Levelling Up On Motherhood

The new, first time mother is the subject of much mirth. She is expected to be oversensitive, paranoid, laying down the rules of what she will and will not do with her child, worried about everything. It was certainly true for me with BabyG. I obsessed about germs and sniffles. Dummies which fell on a freshly mopped floor were boiled for five minutes before going back in his mouth. I changed his clothes three times a day. The first time he fell off the bed (all babies do this at least once), I was ready to call 000, until DH the paediatric nurse talked me out of it.

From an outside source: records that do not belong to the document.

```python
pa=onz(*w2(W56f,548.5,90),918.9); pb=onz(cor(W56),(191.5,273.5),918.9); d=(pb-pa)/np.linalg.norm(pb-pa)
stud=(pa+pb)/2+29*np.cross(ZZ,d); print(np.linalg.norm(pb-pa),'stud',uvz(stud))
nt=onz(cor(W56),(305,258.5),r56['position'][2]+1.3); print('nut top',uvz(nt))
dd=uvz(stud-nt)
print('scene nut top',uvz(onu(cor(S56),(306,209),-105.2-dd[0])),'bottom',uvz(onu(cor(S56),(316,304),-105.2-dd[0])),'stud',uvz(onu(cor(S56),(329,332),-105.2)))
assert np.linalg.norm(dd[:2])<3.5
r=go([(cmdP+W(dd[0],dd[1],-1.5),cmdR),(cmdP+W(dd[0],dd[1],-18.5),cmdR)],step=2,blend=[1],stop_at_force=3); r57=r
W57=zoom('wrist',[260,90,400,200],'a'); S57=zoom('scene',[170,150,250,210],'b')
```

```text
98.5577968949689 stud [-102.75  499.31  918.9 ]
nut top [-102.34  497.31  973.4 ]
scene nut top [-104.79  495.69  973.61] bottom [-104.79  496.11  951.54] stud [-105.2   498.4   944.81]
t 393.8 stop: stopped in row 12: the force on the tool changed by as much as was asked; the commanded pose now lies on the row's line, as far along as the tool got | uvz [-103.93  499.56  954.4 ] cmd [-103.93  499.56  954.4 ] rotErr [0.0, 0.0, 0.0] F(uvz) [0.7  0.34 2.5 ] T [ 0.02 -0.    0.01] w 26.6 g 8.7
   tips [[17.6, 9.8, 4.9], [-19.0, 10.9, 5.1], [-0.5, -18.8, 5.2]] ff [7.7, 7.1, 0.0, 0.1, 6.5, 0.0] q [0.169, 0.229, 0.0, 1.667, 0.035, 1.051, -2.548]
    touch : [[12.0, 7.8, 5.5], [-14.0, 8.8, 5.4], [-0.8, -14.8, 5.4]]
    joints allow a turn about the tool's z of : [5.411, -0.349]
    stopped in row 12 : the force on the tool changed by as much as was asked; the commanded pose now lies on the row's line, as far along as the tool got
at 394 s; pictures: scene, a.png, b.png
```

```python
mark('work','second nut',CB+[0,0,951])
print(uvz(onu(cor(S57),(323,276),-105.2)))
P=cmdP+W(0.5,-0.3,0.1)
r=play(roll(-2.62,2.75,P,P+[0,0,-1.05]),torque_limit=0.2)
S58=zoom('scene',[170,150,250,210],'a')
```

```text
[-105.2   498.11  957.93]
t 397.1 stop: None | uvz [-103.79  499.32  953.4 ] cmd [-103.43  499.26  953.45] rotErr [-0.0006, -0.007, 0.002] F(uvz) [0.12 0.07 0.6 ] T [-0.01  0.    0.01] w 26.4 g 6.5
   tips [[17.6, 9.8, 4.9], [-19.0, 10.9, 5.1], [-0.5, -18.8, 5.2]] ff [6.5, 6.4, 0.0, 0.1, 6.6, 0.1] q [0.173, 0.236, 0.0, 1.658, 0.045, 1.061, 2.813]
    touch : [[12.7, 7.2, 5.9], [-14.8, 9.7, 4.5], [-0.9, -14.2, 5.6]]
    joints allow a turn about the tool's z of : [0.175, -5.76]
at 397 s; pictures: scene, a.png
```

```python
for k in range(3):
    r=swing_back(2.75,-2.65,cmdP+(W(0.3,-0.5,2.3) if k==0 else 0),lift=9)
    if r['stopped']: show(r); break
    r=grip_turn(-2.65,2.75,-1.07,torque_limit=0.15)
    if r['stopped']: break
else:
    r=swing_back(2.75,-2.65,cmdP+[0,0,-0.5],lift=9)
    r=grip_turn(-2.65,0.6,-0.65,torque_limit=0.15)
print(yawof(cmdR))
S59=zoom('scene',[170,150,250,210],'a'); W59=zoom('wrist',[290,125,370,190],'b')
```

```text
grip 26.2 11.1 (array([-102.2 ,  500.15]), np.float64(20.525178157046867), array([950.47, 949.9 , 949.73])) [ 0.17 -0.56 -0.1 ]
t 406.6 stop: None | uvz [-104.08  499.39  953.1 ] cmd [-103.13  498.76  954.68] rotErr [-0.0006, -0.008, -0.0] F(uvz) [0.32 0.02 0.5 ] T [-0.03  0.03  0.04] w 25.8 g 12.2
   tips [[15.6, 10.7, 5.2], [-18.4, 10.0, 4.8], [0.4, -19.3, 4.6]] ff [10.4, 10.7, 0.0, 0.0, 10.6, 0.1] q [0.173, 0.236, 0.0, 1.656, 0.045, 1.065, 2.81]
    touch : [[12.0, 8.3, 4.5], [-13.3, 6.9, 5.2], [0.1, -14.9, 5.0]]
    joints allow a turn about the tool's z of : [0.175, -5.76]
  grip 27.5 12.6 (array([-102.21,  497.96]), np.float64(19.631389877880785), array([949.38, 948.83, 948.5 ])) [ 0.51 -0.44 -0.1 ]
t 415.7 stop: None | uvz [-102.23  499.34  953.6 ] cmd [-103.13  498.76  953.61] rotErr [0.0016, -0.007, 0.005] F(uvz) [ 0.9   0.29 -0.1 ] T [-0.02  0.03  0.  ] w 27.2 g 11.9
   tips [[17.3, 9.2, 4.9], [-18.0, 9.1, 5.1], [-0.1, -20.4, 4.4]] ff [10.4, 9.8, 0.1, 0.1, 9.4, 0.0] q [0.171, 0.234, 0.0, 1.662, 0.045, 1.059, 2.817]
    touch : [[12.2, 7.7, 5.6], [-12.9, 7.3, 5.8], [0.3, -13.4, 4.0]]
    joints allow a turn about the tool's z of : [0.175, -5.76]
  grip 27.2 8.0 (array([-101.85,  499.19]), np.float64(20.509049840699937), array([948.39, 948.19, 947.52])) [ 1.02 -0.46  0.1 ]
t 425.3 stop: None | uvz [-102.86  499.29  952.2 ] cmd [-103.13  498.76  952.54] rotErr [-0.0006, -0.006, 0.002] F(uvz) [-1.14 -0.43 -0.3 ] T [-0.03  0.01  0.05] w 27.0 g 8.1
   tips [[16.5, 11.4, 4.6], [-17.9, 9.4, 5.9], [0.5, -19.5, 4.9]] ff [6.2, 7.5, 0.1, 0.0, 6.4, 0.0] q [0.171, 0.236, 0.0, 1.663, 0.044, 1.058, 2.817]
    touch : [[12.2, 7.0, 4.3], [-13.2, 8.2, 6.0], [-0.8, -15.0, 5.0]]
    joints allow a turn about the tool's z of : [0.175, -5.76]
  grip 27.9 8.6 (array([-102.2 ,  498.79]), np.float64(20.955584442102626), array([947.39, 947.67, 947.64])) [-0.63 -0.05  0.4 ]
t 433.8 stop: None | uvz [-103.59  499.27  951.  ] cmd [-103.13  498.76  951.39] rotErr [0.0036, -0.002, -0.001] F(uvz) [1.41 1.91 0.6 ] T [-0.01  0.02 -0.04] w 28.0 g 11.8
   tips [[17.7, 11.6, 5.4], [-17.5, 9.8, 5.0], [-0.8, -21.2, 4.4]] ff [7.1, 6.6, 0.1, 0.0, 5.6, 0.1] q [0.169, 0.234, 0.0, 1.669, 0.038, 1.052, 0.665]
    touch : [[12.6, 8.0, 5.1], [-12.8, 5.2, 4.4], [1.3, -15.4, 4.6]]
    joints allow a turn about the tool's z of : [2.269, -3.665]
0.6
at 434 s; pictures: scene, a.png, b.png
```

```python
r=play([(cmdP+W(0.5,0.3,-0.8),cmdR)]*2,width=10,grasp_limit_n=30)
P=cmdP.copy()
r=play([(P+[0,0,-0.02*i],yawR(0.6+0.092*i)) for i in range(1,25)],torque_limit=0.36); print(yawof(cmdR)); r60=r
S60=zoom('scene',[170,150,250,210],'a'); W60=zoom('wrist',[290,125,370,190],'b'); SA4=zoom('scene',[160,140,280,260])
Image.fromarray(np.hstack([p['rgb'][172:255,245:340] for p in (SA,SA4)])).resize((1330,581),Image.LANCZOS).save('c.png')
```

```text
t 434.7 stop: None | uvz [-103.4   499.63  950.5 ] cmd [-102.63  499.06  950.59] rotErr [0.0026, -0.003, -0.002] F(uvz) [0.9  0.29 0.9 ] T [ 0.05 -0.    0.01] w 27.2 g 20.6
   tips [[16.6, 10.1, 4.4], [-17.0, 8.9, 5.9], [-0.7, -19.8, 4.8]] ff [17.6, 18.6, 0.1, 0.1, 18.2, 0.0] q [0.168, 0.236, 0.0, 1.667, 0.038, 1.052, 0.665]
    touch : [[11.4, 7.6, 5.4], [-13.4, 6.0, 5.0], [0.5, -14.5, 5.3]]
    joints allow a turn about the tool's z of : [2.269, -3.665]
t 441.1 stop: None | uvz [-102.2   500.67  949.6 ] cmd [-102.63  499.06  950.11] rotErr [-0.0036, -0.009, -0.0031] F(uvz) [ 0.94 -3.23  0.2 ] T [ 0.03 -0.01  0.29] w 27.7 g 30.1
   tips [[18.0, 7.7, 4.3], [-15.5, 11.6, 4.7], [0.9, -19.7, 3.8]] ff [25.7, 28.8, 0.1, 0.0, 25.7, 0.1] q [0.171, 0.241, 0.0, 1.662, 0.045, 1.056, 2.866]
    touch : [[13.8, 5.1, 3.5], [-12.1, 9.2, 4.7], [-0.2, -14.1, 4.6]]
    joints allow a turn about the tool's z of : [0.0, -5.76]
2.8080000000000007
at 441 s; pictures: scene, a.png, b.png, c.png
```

That was then. Fast forward to today, when I bought BabyG a raisin cookie to keep him entertained whilst I did the shopping. He enjoyed the cookie greatly. He enjoyed it all over his clothes and hair and face, in fact. And as we passed a woman wheeling her newborn in a Bugaboo, delicately wrapped beneath a beautifully embroidered bunny rug, I heard her mutter about never letting her baby get that messy. I had a small chuckle, and realised I have levelled up; I am no longer a "new" mother. For I vowed I'd never let my baby get that messy, either. How else could I tell?

  • Realising BabyG's pants are on backwards and merely being grateful that, after ten minutes of wrangling, I managed to get them on him at all (that old line about dressing a toddler being like trying to get an unhappy octopus into a string shopping bag without any of the tentacles sticking out? A breeze compared to BabyG). 


  • Hearing a thump and a cry as BabyG bangs into something and yelling "be there in a minute!" then (quickly) finishing folding the laundry or mashing the potatoes.


  • Seeing him eat grass and figuring it's all good for his immune system. Actually, when we lived in Sydney, he would sometimes suck on the handrails on the train before we could stop him, and CityRail will surely provide him with all the immunity he could ever need, ever; there's germs on those trains that not even the CSIRO can identify.

  • There's slightly sad moments, too. I've already had to shop for BabyG in the boyswear departments in those insane stores that have decided size 1 does not qualify as a "baby". We have survived the first teeth. Oh, I know I have a long way to go. Toilet training is still not on the horizon, the first day of school too distant to contemplate, the first teenage sleepover - well, BabyG will never be that old, surely. I've got a lot to learn, I'm a long way off being a master. But I've levelled up from motherhood "beginner" to "novice", and I get to roll my eyes and smile knowingly at the mother who really just hopes her newborn will always be so untouched and pristine.